The Laws of Physics are Protectionist

Bob Murphy responds to my post on temporal autarky here. The angle he takes in critiquing it was a little bit of a surprise to me - he writes:

"Yes, there are potentially mutually advantageous trades that aren’t occurring between people in North America and North Korea. They aren’t occurring either because of government barriers or because of “real” transactions costs. Either way, that’s not a typical market failure. Either the government is causing the problem, or the problem is due to something “real” that can’t be solved politically. Look, there are farmers who let oranges rot in Florida even though they would be willing to sell them for a penny to people in India, and even though the people in India would be willing to pay 2 pennies for them. But it costs too much to ship them. That’s not a market failure in any conventional sense of the term.

So, if Daniel wants to use the analogy of North Korean autarky to prove that the market fails in intertemporal trade, I’d like him to first spell out exactly how the market is failing us in interspatial trade with respect to North Korea
."

I'm indifferent about whether we want to call this "market failure" or not. We are dealing with an externality. Our decisions today have an impact on people living in 2311 or 2811, but they aren't a party to those decisions. That's an externality. An externality is pretty legitimately called a "market failure". I never called it that in the post, but there's nothing blatantly wrong with thinking about it that way. But we can also just think of it as protectionism. I'd like the market to work intertemporally, after all. It's not like I'm celebrating this! But the laws of physics have real consequences for the laws of economics, and I'm just trying to think through that.
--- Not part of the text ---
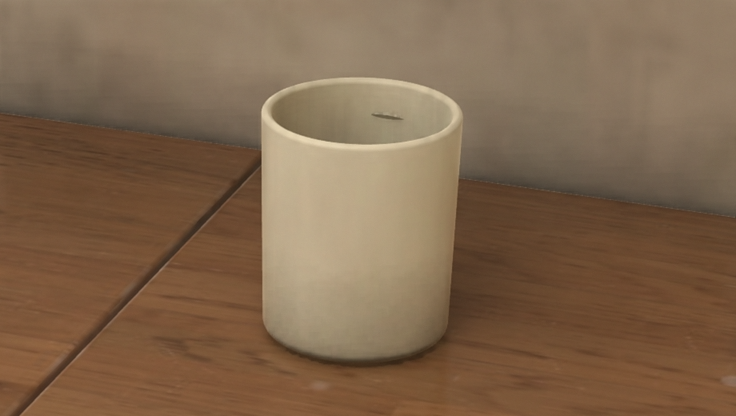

If Bob is uncomfortable with the idea of "market failure" because he doesn't think you can be pro-free market if you think the market fails sometimes (I wouldn't agree with this, but some people do seem to think like this), then we don't need to think about it that way. We can maintain our free market credentials in the eyes of people who think market failures contradict them, and instead think of the laws of physics as protectionist laws of economics. Now the market works, and physics is the culprit! That's fine by me. These all seem to be equivalent claims.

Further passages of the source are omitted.